Do you remember the Trash Heap?
If you lived through the 80's and were at all exposed to Fraggle Rock, you will.
It's Trash Heap season here in Grand Junction, CO. The city likes to call it "Spring Clean Up Week". It's that week, occurring once each year, when every single family in the city is supposed to remove every ounce of garbage from their homes, and then pile it all on the curb. Amazingly, I think every family actually does this. City workers will be around sometime this week to haul it off.
It's a great idea. I won't complain. We have our own heap right out there in front of the house - the old lawn mower that stopped functioning altogether, a gigantic pile of branches and sticks and other debris from around the yard. There was a dog house out there for about an hour.
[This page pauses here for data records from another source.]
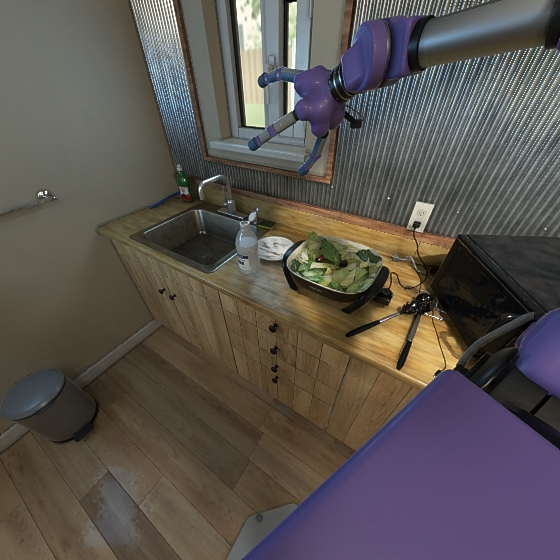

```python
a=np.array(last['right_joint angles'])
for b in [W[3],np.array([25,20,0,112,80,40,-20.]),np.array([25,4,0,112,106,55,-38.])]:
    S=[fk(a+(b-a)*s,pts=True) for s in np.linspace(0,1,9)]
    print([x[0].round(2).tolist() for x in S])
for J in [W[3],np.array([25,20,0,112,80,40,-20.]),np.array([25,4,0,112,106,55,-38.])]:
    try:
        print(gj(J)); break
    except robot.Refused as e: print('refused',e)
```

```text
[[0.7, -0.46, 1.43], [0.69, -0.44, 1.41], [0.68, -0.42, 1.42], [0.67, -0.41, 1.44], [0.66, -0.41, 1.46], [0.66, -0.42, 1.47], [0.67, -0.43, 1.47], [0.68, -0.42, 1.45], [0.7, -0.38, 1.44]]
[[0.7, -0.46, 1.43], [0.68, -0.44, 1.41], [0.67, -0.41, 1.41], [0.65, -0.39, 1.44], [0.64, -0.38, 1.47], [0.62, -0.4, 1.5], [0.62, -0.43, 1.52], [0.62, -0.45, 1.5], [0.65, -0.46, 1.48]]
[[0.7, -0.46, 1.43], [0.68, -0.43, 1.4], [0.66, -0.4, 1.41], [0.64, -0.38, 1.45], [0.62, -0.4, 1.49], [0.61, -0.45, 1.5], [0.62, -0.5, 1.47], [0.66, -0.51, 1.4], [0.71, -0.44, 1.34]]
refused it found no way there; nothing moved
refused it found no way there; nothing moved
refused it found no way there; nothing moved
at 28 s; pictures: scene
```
Which takes me to the part of Trash Heap week that kind of gets under my skin. It should be assumed that anything you put out in front of your house for the city to haul to the dump will be searched through, thoroughly inspected, and likely hauled off to take up space at someone else's house. I don't know why this bothers me. I have no problem with yard saling, and that's essentially what this is, only it's all free stuff. Last year we put a bunch of junk out. By the time the city guys came around, there were only a couple of branches left. A broken down decorative flower cart, entirely dismantled, now belongs to someone else. There may have been another lawn mower, I can't remember. The dog house wasn't there an hour before some guy came by, stuck it on the hood of his jeep, and drove away (he didn't tie it down or anything! It was rather odd looking.) Something about watching all these people come by and search through ours and our neighbors' trash just skeeves me out. And what start out as gigantic piles of discarded crap end up practically disappearing before Trash Heap Week even officially starts.
Not to mention the fact that people have NO PROBLEM stopping in the middle of the flippin' road to search trash heaps. On some streets the trash heaps consume so much of the street that two cars cannot drive past one another. One waits while other passes. Not a problem, until Jim Bob and his pickup, pulling a flat bed trailer, stops in the middle of the f-ing road to have him a gander at all that treasure. Then you're stuck just sitting there, waiting for him to pile more sh#$ into his trailer full of junk... err, treasure... and drive on.
I feel sorry for anyone that comes here from out of town during Trash Heap Week. They must think we're an awfully disgusting bunch of folks, having all that junk piled out on the curb. Or maybe it depends on where they're from. Some of 'em would probably think we're the coolest town in the world, holding a week-long free yard sale like that. I suppose it's all in the eye of the beholder.
Seriously, it's such a special occasion for this redneck town that the local newspaper ran a story on it on the front page of the local section.
It's just a shame our trash heaps aren't full of all the wisdom and sage advice like the Fraggles'. I have several questions I'd love to hear her answer to.